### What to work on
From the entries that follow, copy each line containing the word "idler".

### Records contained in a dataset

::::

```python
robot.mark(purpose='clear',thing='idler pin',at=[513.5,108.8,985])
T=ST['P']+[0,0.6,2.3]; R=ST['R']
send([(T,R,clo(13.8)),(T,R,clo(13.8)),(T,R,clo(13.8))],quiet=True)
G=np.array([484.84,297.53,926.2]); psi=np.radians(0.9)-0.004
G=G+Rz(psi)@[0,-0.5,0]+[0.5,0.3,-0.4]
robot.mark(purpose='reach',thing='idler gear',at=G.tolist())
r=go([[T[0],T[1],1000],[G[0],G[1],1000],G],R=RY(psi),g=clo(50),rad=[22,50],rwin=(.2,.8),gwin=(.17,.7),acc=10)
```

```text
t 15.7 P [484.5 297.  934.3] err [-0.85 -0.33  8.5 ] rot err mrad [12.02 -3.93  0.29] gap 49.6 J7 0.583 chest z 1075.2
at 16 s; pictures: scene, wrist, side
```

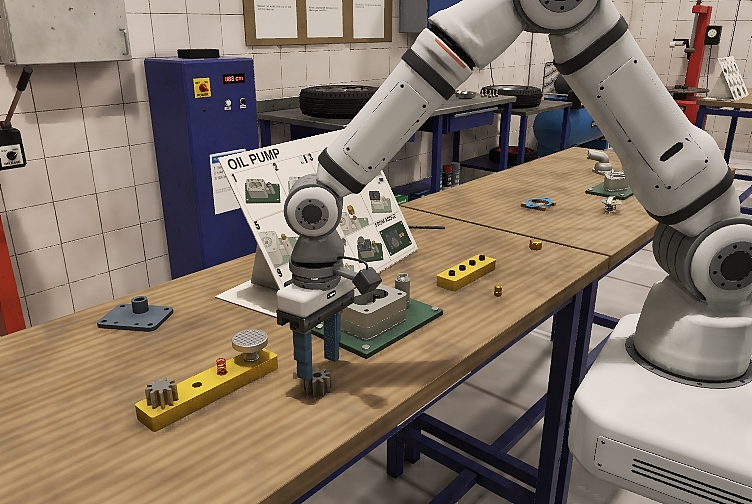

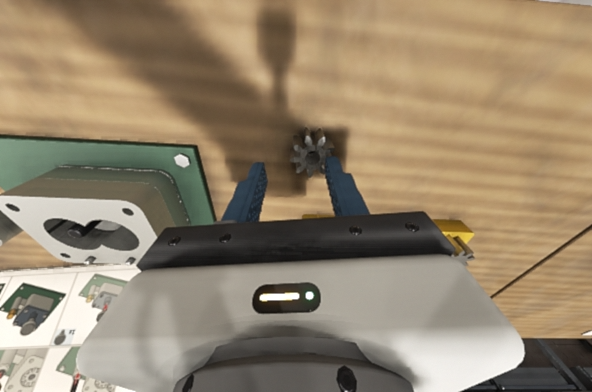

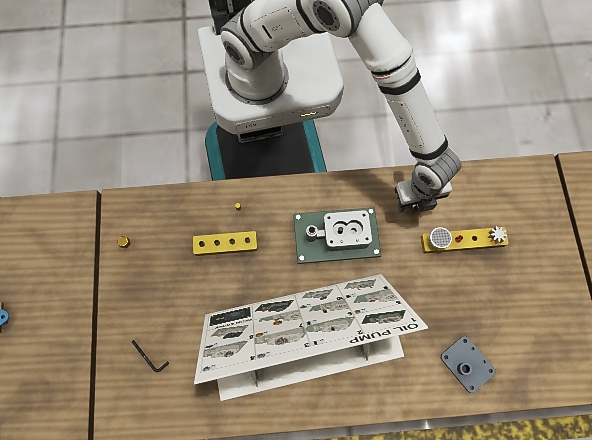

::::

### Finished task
robot.mark(purpose='clear',thing='idler pin',at=[513.5,108.8,985])
robot.mark(purpose='reach',thing='idler gear',at=G.tolist())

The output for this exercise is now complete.